While we have seen a significant increase in H-2A participation nationally (Figure 1), the number of H-2A workers in the Northeast has been increasingly more variable. Still, it has increased from roughly 6,000 workers in 2010-2012, to more than 8,000 workers last year (Figure 2), as local labor markets have tightened.
Another interesting finding from the data is that farms of all sizes are using the program. In Figure 3, note the relatively low number of H-2A workers per farm. While there are a handful of large H-2A employers in most states, the typical farm is only getting a limited number of workers.
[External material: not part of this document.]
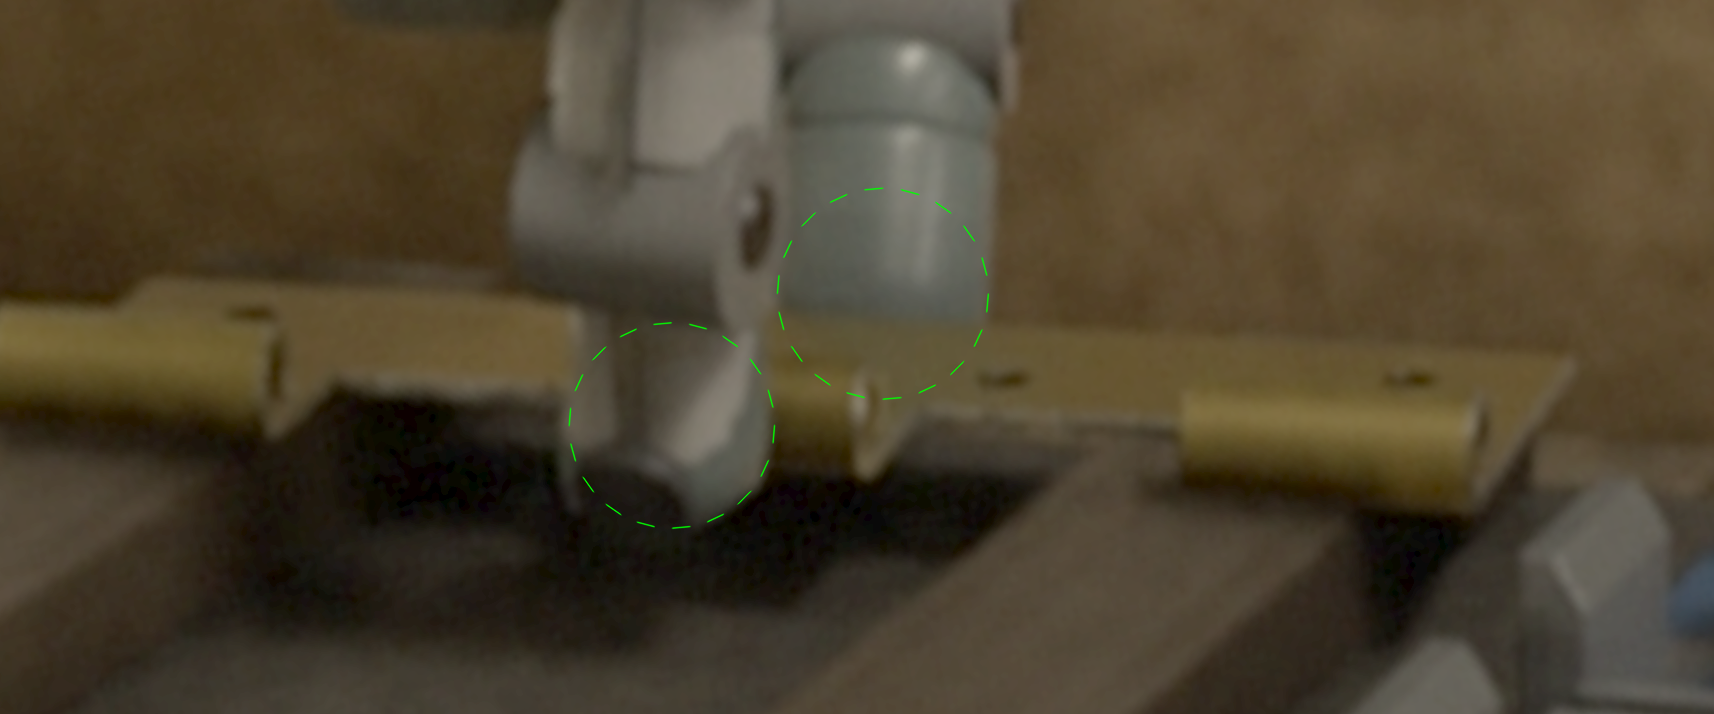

The H-2A program was instituted to meet a need for seasonal and temporary labor in the U.S. by providing foreign nationals legal permission to come to the United States and work in specified jobs for a limited period of time, after which they return to their home countries. As stated, the program is limited to “seasonal” or “temporary” work, making it unavailable to year-round employers such as dairy farms, which have no legal visa programs availableto them.¹ The program is divided into H-2A for agriculture and H-2B for other occupations.² The H-2B program has been limited to 66,000 in recent years, a cap that is typically reached within the first half of the federal fiscal year. In July, the Department of Homeland Security announced a one-time increase of up to 15,000 additional visas for FY 2017. The H-2A program has no cap.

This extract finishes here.